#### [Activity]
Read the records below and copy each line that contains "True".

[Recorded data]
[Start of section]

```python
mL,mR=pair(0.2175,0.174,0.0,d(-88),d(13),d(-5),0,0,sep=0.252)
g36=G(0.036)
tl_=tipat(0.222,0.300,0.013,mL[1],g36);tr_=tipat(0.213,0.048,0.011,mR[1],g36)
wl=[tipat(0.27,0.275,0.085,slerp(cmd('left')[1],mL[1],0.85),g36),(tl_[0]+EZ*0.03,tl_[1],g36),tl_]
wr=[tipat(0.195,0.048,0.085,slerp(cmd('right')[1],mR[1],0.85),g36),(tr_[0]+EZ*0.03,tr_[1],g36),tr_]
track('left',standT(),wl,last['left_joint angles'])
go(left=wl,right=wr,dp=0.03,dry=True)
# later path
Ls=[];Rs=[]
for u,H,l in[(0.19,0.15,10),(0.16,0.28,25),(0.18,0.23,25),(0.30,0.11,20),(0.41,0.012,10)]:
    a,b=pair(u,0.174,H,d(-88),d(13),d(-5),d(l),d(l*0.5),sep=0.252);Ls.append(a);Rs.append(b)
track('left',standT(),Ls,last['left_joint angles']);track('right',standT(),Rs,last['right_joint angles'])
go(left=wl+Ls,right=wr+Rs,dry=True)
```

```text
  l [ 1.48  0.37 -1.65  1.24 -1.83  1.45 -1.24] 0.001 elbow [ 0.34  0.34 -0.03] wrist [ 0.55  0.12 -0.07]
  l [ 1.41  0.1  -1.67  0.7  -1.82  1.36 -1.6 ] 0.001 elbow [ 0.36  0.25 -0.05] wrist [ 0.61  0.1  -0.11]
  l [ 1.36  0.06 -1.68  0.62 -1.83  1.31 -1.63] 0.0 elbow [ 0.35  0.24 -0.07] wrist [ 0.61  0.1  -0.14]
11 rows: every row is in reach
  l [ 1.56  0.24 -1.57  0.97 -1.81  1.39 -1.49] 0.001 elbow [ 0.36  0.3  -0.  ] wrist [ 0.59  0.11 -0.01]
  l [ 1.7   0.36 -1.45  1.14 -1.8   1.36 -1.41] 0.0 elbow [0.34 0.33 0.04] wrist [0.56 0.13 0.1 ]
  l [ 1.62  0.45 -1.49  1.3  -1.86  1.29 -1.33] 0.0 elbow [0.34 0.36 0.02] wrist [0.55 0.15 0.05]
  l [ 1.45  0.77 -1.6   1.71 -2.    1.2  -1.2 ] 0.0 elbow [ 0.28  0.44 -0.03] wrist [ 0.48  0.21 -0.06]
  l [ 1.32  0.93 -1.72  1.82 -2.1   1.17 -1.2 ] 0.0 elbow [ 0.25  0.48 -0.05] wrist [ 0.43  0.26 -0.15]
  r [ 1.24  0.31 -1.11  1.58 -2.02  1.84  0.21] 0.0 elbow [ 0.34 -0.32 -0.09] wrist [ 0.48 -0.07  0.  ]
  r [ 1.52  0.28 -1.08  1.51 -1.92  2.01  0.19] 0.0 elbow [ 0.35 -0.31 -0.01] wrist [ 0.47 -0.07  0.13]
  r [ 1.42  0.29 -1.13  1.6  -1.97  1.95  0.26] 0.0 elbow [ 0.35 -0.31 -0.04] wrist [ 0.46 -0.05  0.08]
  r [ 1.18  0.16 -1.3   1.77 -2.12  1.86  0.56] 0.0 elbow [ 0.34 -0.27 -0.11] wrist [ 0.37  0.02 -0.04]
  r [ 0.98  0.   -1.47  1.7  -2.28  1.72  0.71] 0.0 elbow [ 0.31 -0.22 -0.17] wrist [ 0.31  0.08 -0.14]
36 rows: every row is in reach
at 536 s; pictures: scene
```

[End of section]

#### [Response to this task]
go(left=wl,right=wr,dp=0.03,dry=True)
go(left=wl+Ls,right=wr+Rs,dry=True)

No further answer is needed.